SHADOW Chancellor John McDonnell was dismissed as having the “same tired old message”, after he urged voters in Scotland who are against austerity to “come home to Labour”.
The veteran left-winger’s address to delegates came four months after the General Election that saw his party virtually wiped out by the SNP, losing 40 of its 41 seats. He said he was “devastated” by the result.
McDonnell said Labour’s plans for economic growth would reach “all regions and all nations of our country”.
He then turned on the SNP, and told conference: “Let’s be clear the SNP has now voted against the living wage, against capping rent levels and just last week voted against fair taxes in Scotland to spend on schools.
“So, here is my message to the people of Scotland – Labour is now the only anti-austerity party. For those in Scotland who want to campaign against austerity, now is the time to come home – come home to Labour.”
However, the SNP hit back and said McDonnell had offered Scotland nothing new from Labour, and had continued to commit the party to voting for Chancellor George Osborne’s austerity plans.
Deputy leader Stewart Hosie said: “Mr McDonnell’s comments confirm that when it comes to Scotland Labour haven’t changed.
“Rather than learning from their mistakes and setting out a positive vision for the country, they are repeating the same negative and ill-informed rhetoric that saw them all but wiped out in Scotland at the last election. They may have changed the messengers but it’s the same tired old message.
“Labour’s economic plans are all over the place. While the SNP went into May’s election opposing austerity and campaigning for a real terms increase in public spending, Labour ran scared of the Tories and backed their draconian cuts and welfare reforms.”
He added: “While the SNP remain firmly opposed to George Osborne’s pro-austerity fiscal charter, John McDonnell just last week mandated Labour MPs to troop through the lobbies with the Tories yet again to back the plans, just as they did when they voted for £30bn of cuts in the last parliament.
“Labour have now lost all credibility and no one will take these claims remotely seriously.”
The Shadow Chancellor told delegates in Brighton that Labour would launch an “aggressive” drive to ensure that multinational corporations like Starbucks, Vodafone, Amazon and Google paid “their fair share of taxes” as part of a bid to balance the nation’s books fairly.
And he set the scene for tax rises on the rich, by saying that when a Labour government needed to raise money it would do so by “fairer, more progressive taxation” which did not impose a burden on middle and low-earners.
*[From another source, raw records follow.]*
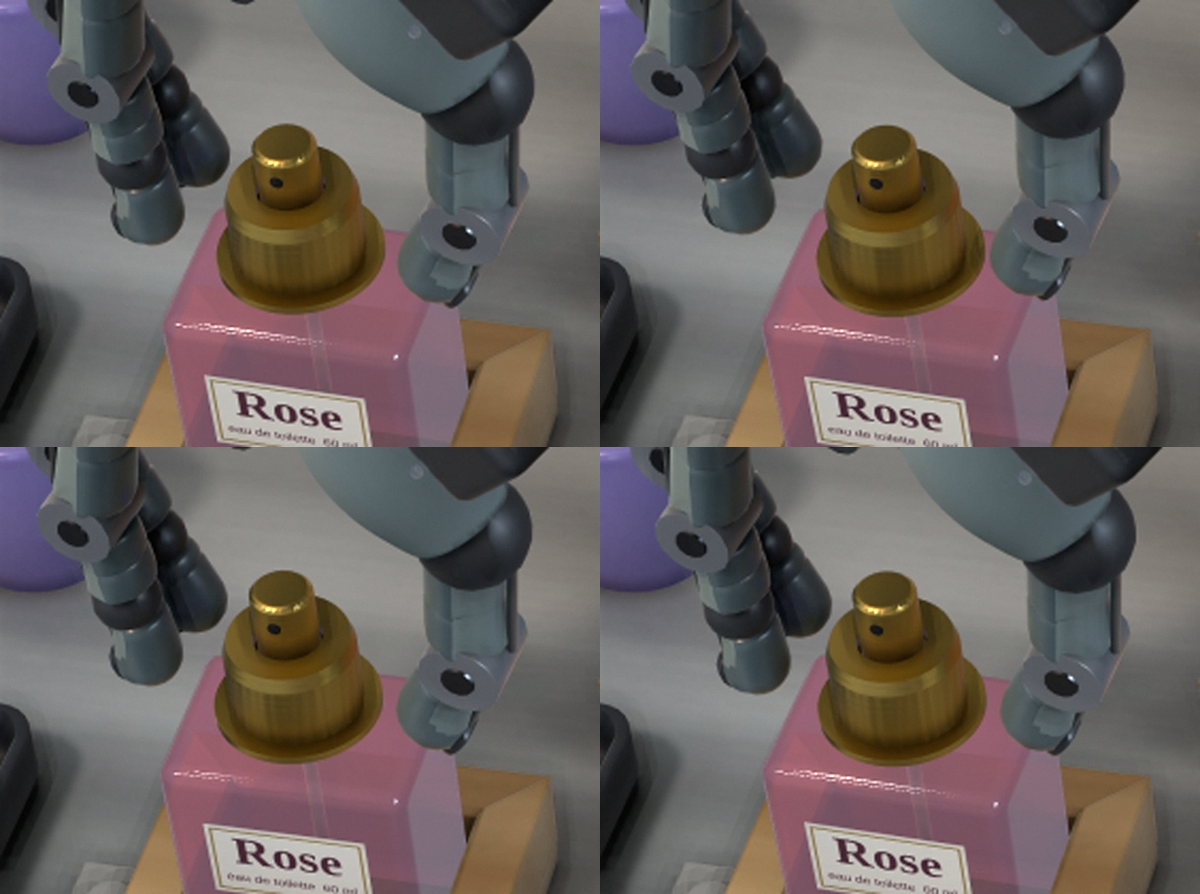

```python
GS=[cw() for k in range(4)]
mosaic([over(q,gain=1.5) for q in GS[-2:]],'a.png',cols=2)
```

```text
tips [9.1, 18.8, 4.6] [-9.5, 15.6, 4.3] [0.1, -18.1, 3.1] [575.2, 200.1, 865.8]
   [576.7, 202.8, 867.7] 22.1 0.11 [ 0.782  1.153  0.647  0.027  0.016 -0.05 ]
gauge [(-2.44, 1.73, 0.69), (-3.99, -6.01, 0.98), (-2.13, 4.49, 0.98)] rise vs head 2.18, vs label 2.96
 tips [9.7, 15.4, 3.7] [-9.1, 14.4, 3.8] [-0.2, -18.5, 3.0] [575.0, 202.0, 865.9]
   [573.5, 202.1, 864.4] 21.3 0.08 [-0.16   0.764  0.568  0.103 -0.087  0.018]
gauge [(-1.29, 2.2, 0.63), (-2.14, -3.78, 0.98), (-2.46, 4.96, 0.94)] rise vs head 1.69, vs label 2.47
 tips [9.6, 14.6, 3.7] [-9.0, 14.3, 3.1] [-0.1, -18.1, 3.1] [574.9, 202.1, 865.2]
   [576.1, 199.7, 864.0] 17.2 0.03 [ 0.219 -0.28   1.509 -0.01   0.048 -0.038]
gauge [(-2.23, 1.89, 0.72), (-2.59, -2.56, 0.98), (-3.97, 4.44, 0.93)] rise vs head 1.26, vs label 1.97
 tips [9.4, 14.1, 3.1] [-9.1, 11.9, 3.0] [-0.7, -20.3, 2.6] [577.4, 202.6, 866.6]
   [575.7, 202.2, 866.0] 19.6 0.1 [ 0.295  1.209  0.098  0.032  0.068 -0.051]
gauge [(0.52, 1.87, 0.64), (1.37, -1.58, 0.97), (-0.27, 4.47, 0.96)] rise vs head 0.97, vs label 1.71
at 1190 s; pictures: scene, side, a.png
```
McDonnell accused the Tories of trying to make middle-earners and the poor bear the burden of eliminating Britain’s deficit, while protecting the richest from the consequences of the economic crisis.
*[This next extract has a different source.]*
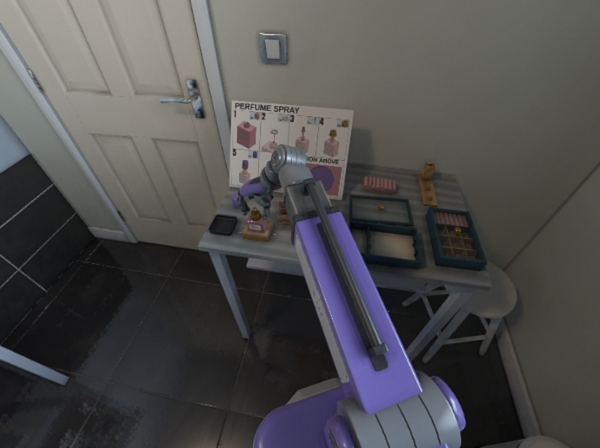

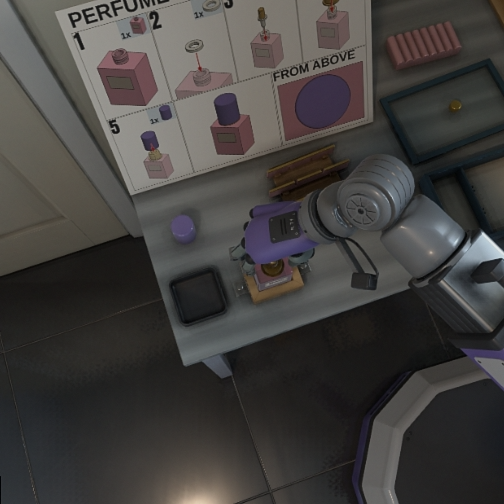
He said the party would not be “deficit deniers”, but rather than following the Tory route of austerity, Labour would target corporate tax avoidance and subsidies for companies and stimulate economic growth.
“Austerity is not an economic necessity, it’s a political choice,” he said.
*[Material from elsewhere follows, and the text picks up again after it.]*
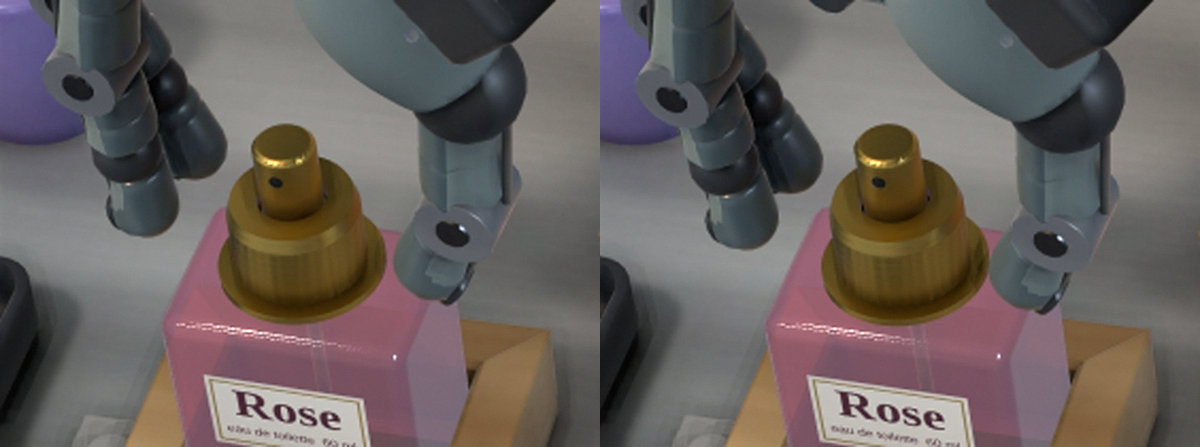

“The leadership of the Conservative Party made a conscious decision six years ago that the very richest would be protected and it wouldn’t be those who caused the economic crisis who would pay for it. Although they said they were One Nation Tories, they’ve demonstrated time and time again, they don’t represent one nation, they represent the one per cent.”
McDonnell said Labour’s strategy would be based on growing the economy by strategically investing in key industries and sectors.
He added: “There will be cuts to tackle the deficit but our cuts will not be the number of police officers on our streets or nurses in our hospitals or teachers in our classrooms.
“They will be cuts to the corporate welfare system.”
Vodafone rejected McDonnell’s allegations about its tax affairs, claiming there was “no truth” in the claims.
A statement from the firm said: “It is disappointing that this has been raised again. There was no truth in the allegations in the past and there are none now.”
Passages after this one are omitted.